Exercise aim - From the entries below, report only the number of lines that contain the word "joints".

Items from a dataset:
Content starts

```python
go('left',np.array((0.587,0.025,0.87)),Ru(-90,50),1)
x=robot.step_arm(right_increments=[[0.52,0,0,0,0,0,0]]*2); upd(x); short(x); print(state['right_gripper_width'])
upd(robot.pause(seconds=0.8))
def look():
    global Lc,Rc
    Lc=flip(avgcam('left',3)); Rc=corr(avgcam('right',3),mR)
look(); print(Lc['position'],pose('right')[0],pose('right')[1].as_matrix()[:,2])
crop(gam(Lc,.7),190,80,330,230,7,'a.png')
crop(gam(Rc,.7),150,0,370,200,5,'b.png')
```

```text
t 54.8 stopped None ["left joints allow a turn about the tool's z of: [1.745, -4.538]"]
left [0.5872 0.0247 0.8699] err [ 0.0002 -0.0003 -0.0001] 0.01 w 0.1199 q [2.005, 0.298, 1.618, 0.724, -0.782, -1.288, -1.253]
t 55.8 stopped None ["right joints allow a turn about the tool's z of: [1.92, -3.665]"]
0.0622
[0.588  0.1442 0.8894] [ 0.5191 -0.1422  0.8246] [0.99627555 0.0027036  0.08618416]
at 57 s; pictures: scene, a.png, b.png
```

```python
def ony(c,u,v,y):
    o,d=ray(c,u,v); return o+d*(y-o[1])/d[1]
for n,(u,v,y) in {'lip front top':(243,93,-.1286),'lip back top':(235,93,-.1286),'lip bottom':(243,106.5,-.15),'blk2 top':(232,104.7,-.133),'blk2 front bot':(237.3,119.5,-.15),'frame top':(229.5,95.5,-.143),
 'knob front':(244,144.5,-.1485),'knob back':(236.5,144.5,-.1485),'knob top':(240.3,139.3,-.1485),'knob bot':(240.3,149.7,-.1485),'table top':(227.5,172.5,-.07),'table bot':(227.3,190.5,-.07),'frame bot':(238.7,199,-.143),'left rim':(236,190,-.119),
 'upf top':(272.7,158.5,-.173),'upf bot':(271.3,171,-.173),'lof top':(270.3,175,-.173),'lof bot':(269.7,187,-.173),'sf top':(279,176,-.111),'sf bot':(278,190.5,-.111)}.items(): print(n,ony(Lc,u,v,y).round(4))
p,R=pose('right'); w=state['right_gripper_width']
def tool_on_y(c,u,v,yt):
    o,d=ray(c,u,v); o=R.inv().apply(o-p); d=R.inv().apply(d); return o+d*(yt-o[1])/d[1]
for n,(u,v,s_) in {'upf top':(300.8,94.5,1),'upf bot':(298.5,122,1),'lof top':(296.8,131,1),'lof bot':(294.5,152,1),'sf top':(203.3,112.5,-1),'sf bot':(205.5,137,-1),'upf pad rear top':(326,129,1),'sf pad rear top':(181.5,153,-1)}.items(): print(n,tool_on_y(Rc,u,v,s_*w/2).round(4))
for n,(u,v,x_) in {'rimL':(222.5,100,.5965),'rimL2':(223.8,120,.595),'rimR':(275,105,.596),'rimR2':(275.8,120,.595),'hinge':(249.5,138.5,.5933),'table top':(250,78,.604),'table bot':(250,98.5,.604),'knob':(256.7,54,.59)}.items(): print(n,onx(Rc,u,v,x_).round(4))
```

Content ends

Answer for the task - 2